For so long the game seemed to come from Kapler’s dreams, Cueto pausing and starting and whipping 93-mph fastballs and an assortment of offspeed pitches, the Dodgers in front or behind and never in between. He only struck out three but toyed with LA for much of the night, the Giants’ defense surprisingly solid until the ball that disappeared.

Pence, playing in left a night after Darin Ruf got the start and made an error, prompting Ruf to be switched to DH, stared upward while shuffling his feet and raising his palms in confusion. The ball and baseball history dropped about 20 feet behind him, beginning one of the most disheartening frames that you will see.

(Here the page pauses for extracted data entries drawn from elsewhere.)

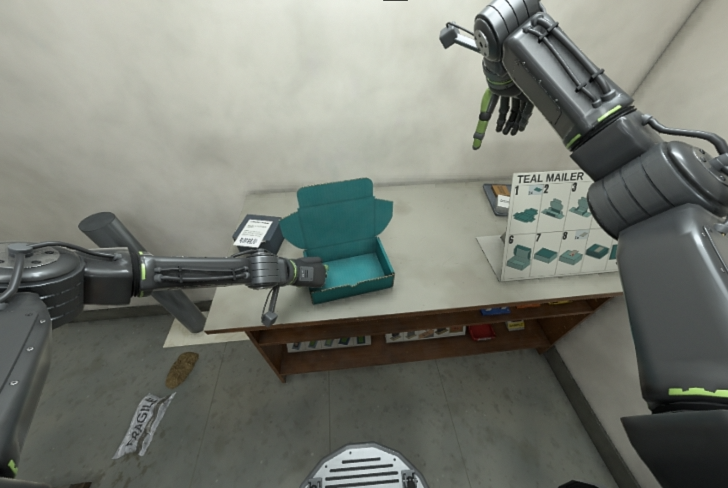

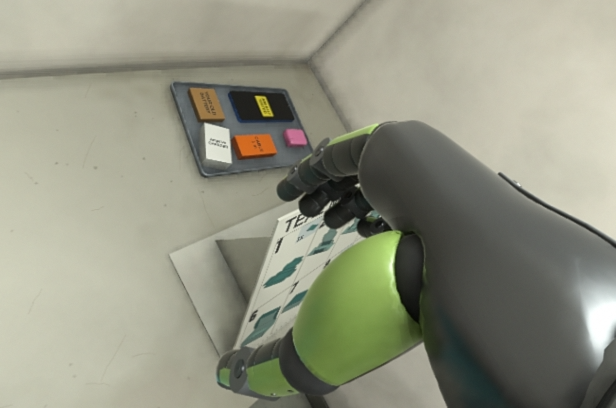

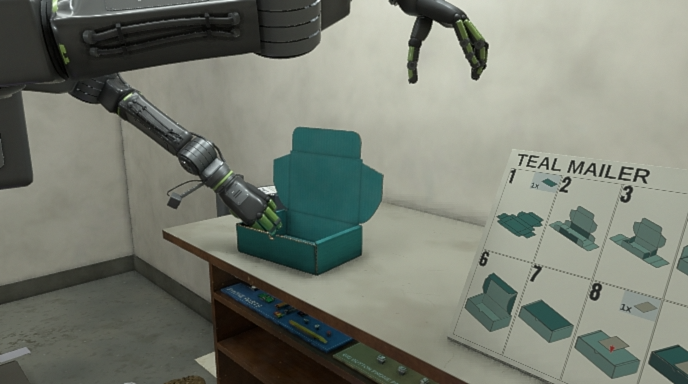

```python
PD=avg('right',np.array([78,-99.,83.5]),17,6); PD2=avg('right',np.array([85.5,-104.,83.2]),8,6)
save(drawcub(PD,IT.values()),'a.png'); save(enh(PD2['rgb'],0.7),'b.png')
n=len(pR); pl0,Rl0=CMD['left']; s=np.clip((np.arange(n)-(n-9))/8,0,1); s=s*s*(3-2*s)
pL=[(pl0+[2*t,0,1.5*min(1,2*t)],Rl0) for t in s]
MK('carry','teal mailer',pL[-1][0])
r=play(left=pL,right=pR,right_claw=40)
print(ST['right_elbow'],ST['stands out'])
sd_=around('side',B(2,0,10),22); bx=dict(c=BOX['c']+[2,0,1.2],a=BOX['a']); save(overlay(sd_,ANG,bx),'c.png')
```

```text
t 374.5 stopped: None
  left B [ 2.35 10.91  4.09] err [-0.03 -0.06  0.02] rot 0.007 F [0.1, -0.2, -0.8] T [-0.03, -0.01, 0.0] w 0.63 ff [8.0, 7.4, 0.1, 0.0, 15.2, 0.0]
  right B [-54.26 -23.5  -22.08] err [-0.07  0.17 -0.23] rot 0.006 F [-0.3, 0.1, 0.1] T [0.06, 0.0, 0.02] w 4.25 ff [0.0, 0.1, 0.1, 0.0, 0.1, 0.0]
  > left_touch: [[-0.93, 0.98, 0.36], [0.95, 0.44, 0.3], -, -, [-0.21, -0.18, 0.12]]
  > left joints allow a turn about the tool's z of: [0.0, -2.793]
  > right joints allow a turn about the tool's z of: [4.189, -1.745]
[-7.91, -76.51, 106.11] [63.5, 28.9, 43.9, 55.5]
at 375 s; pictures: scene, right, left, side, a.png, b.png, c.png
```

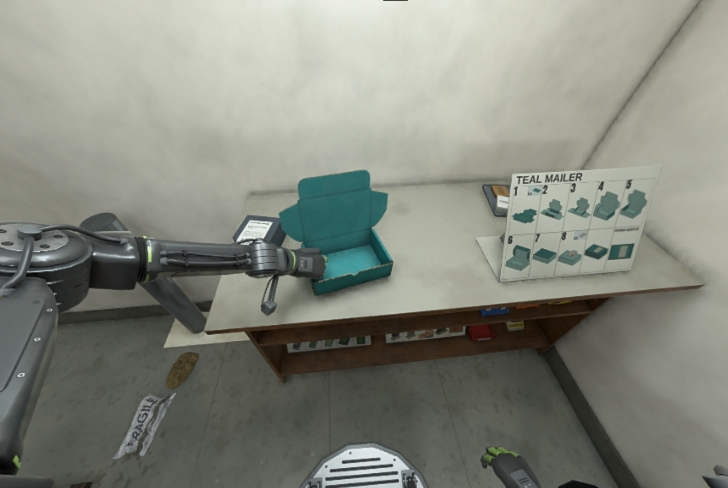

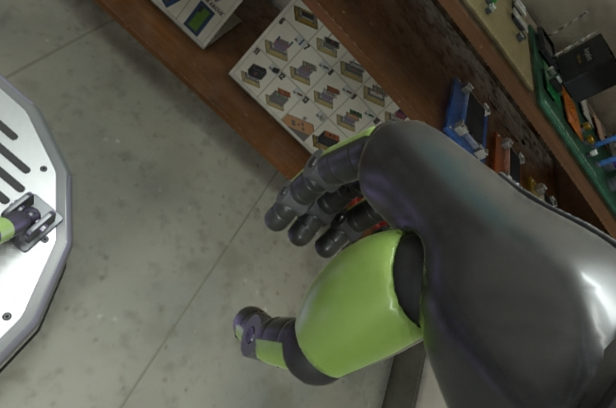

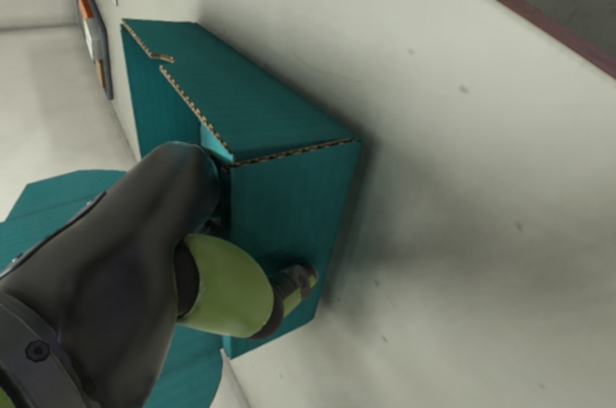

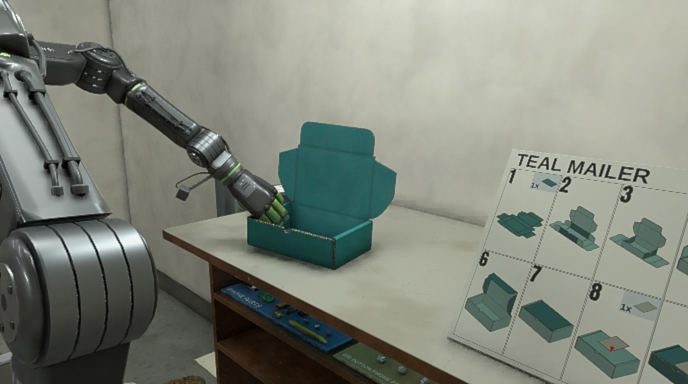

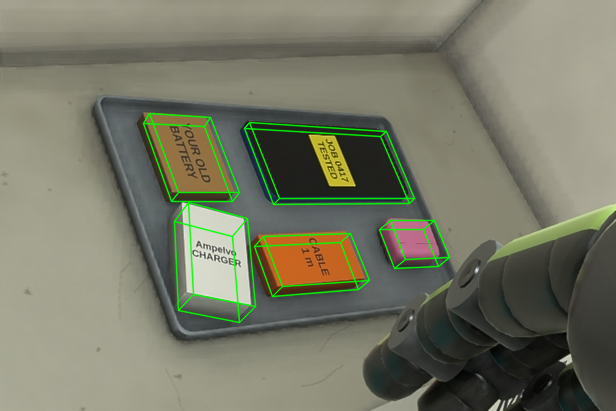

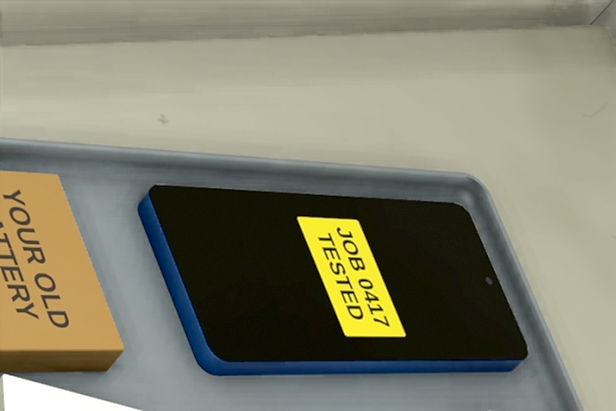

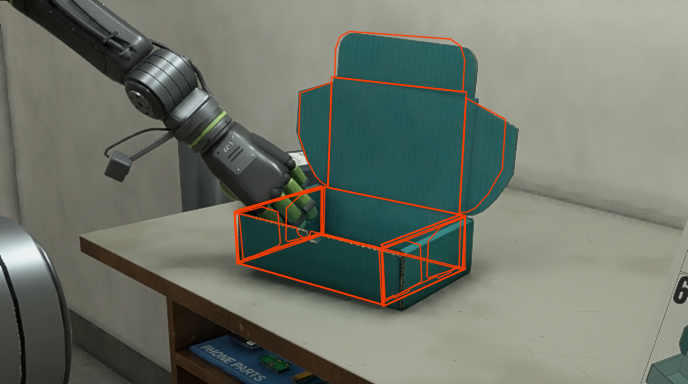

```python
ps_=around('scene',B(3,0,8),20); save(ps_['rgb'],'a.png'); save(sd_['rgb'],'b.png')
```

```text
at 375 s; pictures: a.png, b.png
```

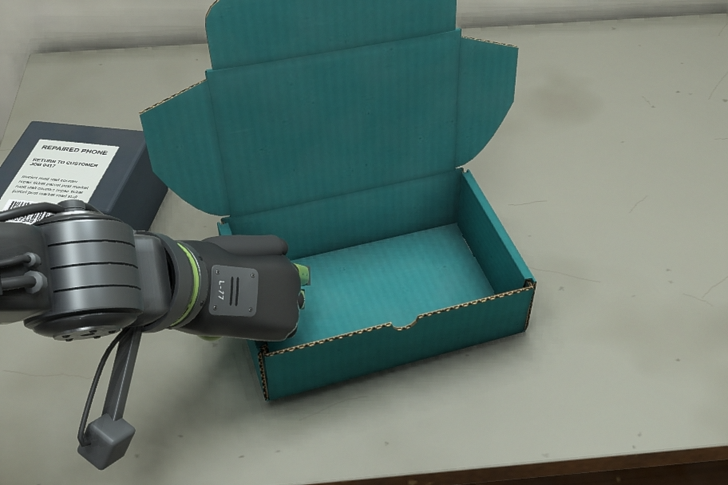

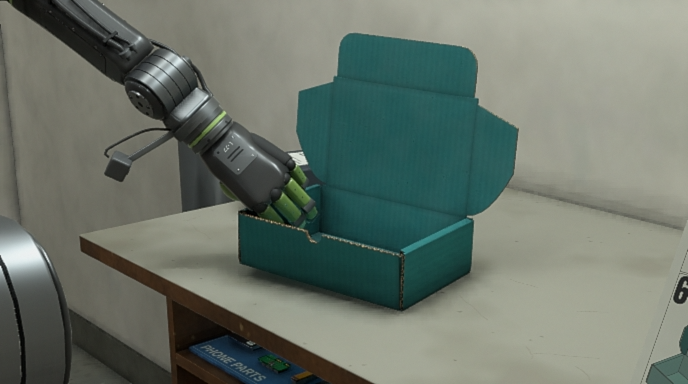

The Giants’ bullpen bailed Cueto out in a way the skies would not. Tony Watson got a key out and Tyler Rogers six of them to preserve the lead. Trevor Gott notched his fourth save of the season, allowing the potential tying run to get on but stranding Turner at first. The Dodgers finished with two hits, just the ninth time in the San Francisco era the Giants have held the Dodgers to two hits or fewer in LA.

Forgotten, somehow, is the amount of history the preceded the history that did not happen.

Austin Slater went deep twice off Kershaw, one of just seven players to do so against the all-timer. Mike Yastrzemski, the only lefty in the Giants’ lineup, homered, too, the first time the Giants have hit three homers in one game against the lefty. The Giants knocked Kershaw out after just 4 1/3, four-run innings, Donovan Solano’s and Yastrzemski’s back-to-back, Kershaw-chasing doubles provided a four-run cushion that sure felt as if the game were out of reach, as Cueto reached for history.

The no-hitter, though, would be literally out of Pence’s reach.